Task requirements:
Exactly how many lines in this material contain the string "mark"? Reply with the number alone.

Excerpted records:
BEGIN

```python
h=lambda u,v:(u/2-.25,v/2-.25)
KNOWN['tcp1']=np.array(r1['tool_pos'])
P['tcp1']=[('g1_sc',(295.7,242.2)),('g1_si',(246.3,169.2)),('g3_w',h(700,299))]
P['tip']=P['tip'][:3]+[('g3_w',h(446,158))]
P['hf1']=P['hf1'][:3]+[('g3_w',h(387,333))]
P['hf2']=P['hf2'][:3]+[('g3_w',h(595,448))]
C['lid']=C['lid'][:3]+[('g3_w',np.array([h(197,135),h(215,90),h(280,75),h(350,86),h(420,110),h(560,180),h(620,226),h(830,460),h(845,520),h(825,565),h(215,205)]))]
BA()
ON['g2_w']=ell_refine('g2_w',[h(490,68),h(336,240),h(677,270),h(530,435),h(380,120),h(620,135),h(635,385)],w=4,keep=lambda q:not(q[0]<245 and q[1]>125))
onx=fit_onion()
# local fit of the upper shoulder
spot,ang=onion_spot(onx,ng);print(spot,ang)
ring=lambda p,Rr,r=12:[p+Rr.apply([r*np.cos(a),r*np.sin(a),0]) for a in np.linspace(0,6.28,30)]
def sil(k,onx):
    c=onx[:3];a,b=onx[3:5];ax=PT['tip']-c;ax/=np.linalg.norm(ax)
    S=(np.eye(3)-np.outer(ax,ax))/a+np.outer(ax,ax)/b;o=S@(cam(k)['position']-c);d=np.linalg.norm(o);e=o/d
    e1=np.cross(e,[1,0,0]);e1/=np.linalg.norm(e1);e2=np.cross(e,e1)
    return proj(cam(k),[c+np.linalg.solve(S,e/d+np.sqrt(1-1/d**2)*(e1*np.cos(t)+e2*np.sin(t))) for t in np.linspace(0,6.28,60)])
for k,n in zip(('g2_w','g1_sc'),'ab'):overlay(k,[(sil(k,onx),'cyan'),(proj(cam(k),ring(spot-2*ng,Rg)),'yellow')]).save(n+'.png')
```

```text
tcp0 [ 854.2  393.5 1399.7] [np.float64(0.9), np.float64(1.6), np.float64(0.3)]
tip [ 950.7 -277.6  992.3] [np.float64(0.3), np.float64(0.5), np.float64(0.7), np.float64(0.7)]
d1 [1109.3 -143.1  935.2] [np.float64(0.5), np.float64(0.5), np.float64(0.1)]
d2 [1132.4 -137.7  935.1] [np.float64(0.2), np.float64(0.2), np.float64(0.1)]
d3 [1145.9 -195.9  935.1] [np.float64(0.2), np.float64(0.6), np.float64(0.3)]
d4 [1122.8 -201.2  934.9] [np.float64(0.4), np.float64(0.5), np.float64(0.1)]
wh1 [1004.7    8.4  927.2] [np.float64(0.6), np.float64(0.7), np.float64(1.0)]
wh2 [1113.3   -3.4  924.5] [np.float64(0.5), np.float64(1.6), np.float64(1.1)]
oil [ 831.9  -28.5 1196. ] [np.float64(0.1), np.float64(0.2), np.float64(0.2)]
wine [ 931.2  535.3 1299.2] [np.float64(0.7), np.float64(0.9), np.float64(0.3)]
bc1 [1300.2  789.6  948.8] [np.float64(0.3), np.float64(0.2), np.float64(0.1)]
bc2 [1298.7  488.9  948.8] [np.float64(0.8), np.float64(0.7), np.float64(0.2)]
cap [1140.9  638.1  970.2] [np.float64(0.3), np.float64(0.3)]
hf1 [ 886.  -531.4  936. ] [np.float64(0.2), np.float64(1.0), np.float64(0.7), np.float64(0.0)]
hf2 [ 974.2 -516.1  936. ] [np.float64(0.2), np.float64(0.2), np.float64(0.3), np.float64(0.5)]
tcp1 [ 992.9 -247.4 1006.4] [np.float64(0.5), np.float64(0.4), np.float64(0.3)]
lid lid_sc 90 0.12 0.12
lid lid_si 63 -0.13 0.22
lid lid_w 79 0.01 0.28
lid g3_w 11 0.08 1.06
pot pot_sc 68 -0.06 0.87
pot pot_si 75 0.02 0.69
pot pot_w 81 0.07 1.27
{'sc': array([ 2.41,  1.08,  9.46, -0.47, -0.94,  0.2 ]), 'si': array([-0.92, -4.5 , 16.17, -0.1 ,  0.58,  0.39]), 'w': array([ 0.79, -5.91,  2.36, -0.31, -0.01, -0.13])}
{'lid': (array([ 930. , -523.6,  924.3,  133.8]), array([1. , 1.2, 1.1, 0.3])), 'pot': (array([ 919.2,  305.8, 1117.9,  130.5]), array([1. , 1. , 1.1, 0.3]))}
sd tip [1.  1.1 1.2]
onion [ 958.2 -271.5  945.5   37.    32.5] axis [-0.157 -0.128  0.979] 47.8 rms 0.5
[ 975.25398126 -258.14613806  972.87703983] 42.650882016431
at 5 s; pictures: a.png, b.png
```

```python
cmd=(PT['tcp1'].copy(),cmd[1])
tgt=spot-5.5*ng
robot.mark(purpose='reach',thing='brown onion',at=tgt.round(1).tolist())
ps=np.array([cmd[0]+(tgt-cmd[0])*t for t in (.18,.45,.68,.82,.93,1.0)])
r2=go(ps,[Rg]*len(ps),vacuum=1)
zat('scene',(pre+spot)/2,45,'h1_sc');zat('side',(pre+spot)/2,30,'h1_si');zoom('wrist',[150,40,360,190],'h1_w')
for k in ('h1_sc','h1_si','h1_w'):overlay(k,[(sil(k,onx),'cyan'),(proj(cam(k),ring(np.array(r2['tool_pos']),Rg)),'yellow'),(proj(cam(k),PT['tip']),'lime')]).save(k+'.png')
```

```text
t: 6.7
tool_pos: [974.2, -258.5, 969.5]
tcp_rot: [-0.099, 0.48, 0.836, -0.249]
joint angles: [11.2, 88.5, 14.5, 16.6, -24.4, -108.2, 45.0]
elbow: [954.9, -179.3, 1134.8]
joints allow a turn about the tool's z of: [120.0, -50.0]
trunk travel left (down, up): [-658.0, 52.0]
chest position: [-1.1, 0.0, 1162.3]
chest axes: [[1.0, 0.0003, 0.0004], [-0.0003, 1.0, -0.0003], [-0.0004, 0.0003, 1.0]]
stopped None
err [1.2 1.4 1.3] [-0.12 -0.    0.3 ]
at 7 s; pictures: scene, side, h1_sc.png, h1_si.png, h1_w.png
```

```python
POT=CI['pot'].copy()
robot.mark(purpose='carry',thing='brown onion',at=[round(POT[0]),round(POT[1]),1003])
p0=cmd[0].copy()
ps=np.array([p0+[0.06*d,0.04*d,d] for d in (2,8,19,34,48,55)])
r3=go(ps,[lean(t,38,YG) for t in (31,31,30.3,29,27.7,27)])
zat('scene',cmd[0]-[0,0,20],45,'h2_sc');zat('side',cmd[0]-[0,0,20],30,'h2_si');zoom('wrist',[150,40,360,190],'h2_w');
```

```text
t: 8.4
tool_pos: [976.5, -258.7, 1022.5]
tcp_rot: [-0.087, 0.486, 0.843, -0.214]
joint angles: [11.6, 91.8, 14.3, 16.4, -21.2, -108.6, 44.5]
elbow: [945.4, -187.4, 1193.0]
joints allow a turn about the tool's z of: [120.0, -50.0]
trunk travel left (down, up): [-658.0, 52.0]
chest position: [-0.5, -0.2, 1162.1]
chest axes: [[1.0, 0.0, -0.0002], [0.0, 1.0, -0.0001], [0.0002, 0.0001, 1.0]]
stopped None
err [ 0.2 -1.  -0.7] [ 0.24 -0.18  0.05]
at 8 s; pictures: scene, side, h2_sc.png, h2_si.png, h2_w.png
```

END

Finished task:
2